Enterprises are moving more and more applications to the cloud. The use of cloud computing is growing, and by 2016 this growth will increase to become the bulk of new IT spend, according to Gartner, Inc. 2016 will be a defining year for cloud as private cloud begins to give way to hybrid cloud, and nearly half of large enterprises will have hybrid cloud deployments by the end of 2017.

While the benefits of the cloud may be clear for applications that can tolerate brief periods of downtime, for mission-critical applications, such as SQL Server, Oracle and SAP, companies need a strategy for high availability (HA) and disaster recovery (DR) protection. While traditional SAN-based clusters are not possible in these environments, SANless clusters can provide an easy, cost-efficient alternative.

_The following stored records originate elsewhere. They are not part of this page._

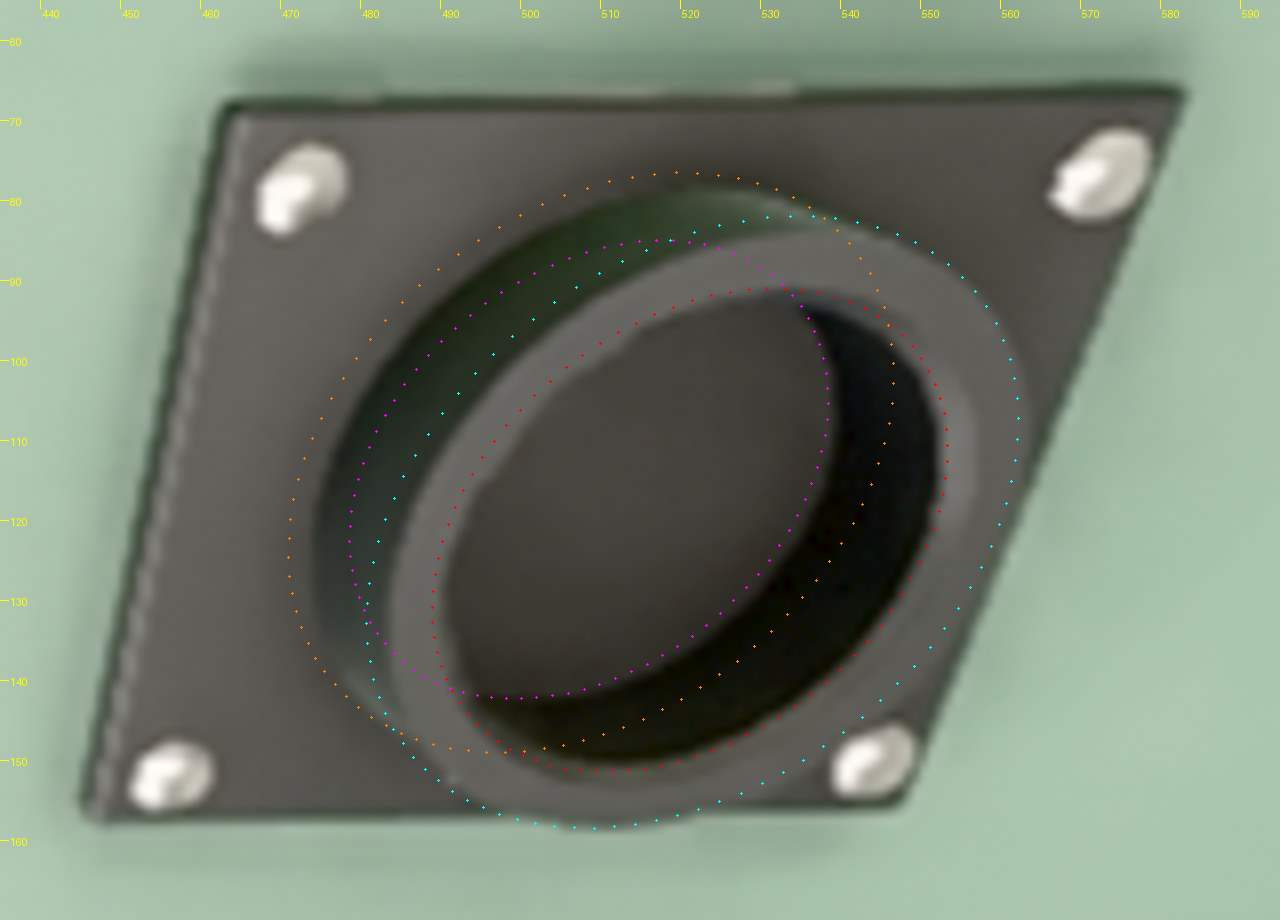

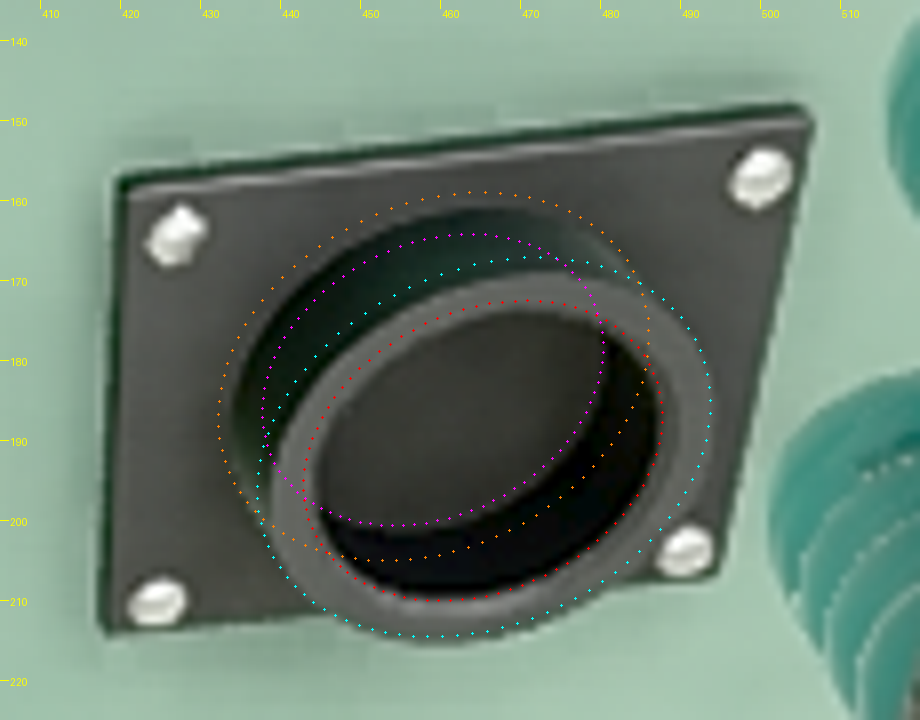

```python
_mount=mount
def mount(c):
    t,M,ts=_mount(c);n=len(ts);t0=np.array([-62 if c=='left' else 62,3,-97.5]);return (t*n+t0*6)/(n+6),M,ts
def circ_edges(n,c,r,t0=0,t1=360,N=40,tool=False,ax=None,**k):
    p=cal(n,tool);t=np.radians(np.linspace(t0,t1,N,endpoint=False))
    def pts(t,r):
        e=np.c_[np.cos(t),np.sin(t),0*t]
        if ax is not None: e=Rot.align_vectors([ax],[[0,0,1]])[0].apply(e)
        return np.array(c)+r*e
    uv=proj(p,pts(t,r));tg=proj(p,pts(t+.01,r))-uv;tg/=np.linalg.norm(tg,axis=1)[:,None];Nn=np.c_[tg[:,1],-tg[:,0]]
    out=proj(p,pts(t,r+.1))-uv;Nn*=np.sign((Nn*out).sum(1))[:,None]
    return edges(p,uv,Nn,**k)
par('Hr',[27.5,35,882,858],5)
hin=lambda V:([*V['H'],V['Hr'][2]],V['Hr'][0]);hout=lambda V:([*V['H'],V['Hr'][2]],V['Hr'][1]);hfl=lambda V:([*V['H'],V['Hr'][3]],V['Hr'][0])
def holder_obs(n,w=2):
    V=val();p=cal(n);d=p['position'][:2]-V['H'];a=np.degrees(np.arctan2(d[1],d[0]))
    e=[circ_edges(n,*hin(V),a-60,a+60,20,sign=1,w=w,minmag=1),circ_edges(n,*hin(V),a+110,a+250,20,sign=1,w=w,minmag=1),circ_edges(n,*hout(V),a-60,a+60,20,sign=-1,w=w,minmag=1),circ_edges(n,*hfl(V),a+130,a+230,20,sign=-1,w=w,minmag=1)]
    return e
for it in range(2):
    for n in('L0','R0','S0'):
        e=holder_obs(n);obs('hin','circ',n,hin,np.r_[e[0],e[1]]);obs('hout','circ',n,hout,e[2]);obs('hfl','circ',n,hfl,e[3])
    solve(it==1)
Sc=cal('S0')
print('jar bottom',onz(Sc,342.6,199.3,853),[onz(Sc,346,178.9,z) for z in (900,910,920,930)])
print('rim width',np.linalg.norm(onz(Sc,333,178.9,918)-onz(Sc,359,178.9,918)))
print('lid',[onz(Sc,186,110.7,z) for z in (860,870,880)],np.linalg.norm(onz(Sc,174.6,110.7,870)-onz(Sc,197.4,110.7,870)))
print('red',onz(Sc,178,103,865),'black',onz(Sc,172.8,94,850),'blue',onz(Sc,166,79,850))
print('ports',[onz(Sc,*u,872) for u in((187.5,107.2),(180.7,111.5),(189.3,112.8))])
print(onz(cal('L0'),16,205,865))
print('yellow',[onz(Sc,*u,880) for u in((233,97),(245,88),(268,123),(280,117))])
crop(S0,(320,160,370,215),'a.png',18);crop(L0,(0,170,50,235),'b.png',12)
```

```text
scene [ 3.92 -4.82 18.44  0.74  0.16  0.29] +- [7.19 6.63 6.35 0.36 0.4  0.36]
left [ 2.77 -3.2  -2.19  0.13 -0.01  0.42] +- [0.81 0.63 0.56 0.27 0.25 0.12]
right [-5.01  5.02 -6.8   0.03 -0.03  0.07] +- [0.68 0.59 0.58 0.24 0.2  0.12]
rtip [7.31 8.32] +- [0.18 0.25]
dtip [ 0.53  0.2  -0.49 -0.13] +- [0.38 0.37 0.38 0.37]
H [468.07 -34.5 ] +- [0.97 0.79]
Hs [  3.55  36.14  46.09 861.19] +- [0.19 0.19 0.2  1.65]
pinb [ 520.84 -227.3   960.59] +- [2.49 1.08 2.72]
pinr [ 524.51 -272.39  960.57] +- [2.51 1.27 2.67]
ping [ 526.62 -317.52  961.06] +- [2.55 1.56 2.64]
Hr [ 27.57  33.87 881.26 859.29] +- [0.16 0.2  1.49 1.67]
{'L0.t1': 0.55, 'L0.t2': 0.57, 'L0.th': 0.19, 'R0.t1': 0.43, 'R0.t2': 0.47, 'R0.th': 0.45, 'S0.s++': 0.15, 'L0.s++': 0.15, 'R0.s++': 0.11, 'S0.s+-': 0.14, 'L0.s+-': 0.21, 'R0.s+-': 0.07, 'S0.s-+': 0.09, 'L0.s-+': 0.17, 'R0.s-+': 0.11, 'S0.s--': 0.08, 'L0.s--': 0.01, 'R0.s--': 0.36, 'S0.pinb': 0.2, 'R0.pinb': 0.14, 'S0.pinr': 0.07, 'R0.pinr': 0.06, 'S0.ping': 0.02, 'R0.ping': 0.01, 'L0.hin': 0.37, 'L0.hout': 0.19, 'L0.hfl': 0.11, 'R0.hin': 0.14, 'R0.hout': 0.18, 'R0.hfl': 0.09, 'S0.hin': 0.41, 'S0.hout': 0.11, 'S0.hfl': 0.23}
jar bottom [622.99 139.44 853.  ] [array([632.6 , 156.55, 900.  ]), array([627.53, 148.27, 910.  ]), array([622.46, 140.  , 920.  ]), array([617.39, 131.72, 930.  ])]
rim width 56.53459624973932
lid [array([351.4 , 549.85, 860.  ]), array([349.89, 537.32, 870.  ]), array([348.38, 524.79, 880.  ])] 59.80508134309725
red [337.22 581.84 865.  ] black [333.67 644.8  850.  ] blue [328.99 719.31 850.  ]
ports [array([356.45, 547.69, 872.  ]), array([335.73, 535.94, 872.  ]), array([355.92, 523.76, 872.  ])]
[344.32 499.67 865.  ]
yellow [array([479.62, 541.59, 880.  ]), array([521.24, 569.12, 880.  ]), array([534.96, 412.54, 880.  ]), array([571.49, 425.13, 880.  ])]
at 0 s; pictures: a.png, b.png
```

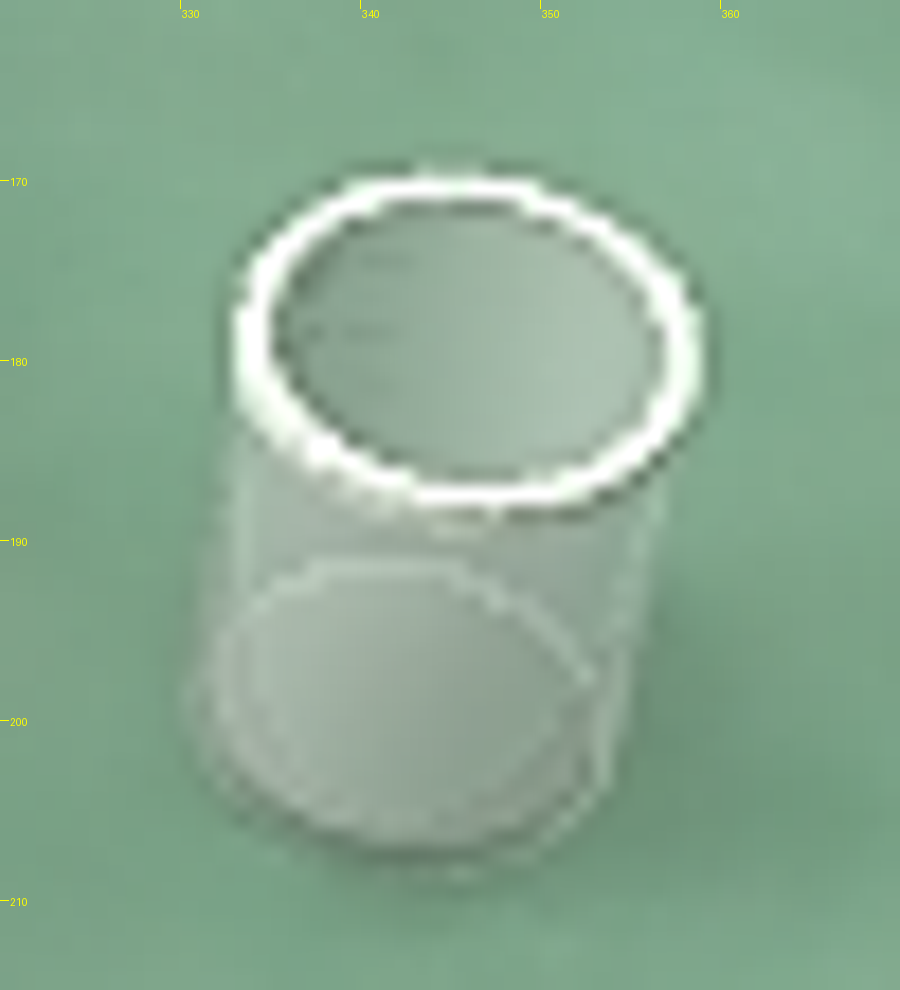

According to Gartner, IT service failover automation provides end-to-end IT service startup, shutdown and failover operations for disaster recovery (DR) and continuous availability. It establishes ordering and dependency rules as well as IT service failover policies. The potential business impact of this emerging technology is high, reducing the amount of spare infrastructure that is needed to ensure DR and continuous availability, as well as helping ensure that recovery policies work when failures occur, thus improving business process uptime.

Separating the truths and myths of HA and DR in cloud deployments can dramatically reduce data center costs and risks. In this blog, I debunk the following five myths:

Myth #1 - Clouds are HA Environments

Public cloud deployments, particularly with leading cloud providers, are high availability environments where application downtime is negligible.

The Truth - Redundancy is not the same as HA. Some cloud solutions offer some measure of data protection through redundancy. However, applications such as SQL Server and file servers still need additional configuration for automating and managing high availability and disaster recovery.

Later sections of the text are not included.